Two weeks into the lockdown, many of us will be sick and tired of being stuck in our bubbles. But what if we had a bubble of 5 million?
Health experts say if we manage to “squash” the curve, as a widely-shared Washington Post article about New Zealand put it on Wednesday, a border quarantine will stop the coronavirus from coming back.
Falling numbers of new confirmed infections suggest the lockdown and social distancing measures are working, but the borders – still open to Kiwis – remain a weakness, operating on somewhat of an honour system.
“For New Zealand to achieve elimination, there’s a series of things that have to happen,” University of Otago epidemiologist Michael Baker told Newshub.
“The most important is obviously controlling the borders – having a very effective quarantine for anyone who comes back.”
The National Party in recent days has been calling for a quarantine, and the Government is expected to announce one on Thursday.
Of course we’re never going to close the borders,” said Dr Baker. “It’s just a matter of managing them effectively so that infected people who are detected at the border don’t come into New Zealand.”
Without new hosts to infect, the SARS-CoV-2 virus – which causes COVID-19 – will die off.
University of Auckland health data researcher Giresh Kanji told The AM Show if we manage to end local transmission of the deadly virus, this will effectively expand our bubbles to envelope the entire country.
“We need to make sure people coming into New Zealand are not just allowed through, but have thorough tests, swabs, then possibly sent to hotels or quarantine for two weeks before they can integrate. This may need to go on for several months.
“What’s going to happen, is once COVID-19 dies off… we’re going to have be the bubble. New Zealand will have to be its own bubble.”
Prime Minister Jacinda Ardern has said there will be no loosening of the pandemic alert level 4 restrictions before the full four weeks is up. What happens then will depend on how our elimination strategy is going, with the possibility different parts of the country could be at different alert levels and have varying restrictions.
“New Zealand is certainly on the right track, and I believe the early closedown and going to stage 4 quickly was a very good move from the Government,” said Dr Kanji.
“I believe that hopefully we’ll be arresting this without the devastating loss of lives that are going to be seen – and are currently being seen – in nations such as Italy, Spain, and I think will be seen in the UK and the United States very soon.”
“New Zealand is the only Western country which is pursuing a very explicit elimination goal – that’s to get rid of the virus in New Zealand,” said Dr Baker. “We know it works because it’s been done in China, it’s been done in other Asian countries.

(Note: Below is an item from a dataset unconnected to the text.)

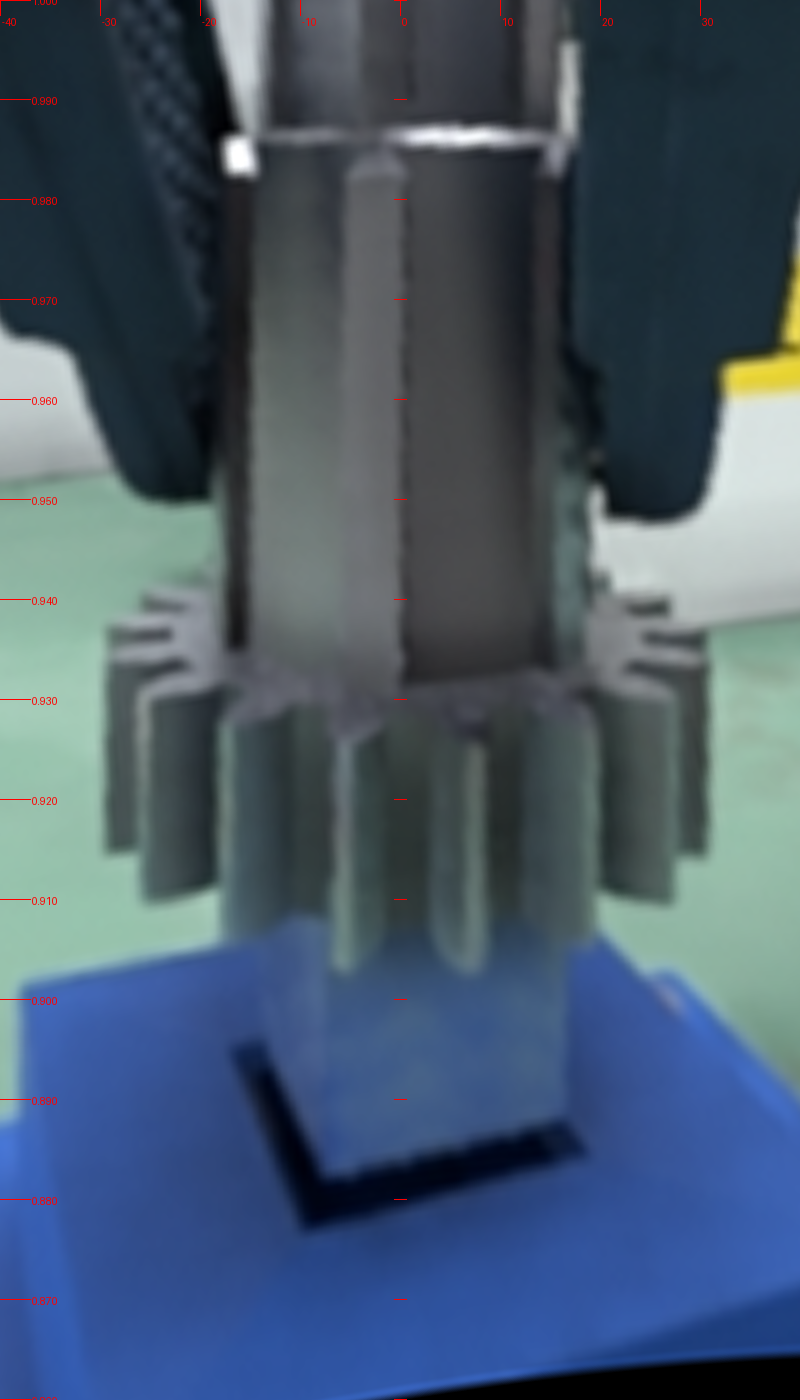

Strangely, the rest of the Western world doesn’t seem to have absorbed those lessons… It wouldn’t necessarily work everywhere, but any country which is controlling its borders – and that’s all countries which are islands – could do what New Zealand’s doing.”
The economic cost
ACT Party leader David Seymour has suggested the restrictions could be lifted early, citing among other things the devastating toll the lockdown is exacting on the economy.
“Every day that we are locked down people are losing money, they’re losing businesses, they’ve got mental health issues that are going to arise. Every day that we stay on lockdown matters.”
But both Dr Kanji and Dr Baker say the cost will be far greater if we don’t get rid of the virus first.
“Many countries are saying there’s a tradeoff between public health and the health of the economy. But actually, I think the way the pandemic’s going, the two actually go together very well,” said Dr Baker.
“If you can eliminate it, you can come out the other side in a moderate period of time – after one or two months, or maybe a bit longer. China is showing that.the alternative, what we’re seeing in most Western countries, is a very prolonged, difficult period where you initially try and dampen it down – mitigation – and then most countries have now gone into suppression mode, where you have lockdowns of varying levels of intensity that will have to go on for months while they wait for a vaccine.”
Dr Kanji says the “cost of hospitals and ventilators – and the cost of deaths – are far higher than the cost of quarantine”, not to mention how a rising death toll would affect the nation long-term.
“The loss of life will devastate the national psyche for generations to come in countries like Italy and Spain. Absolutely no doubt. It will be worse than losing the World Cup for rugby in New Zealand.”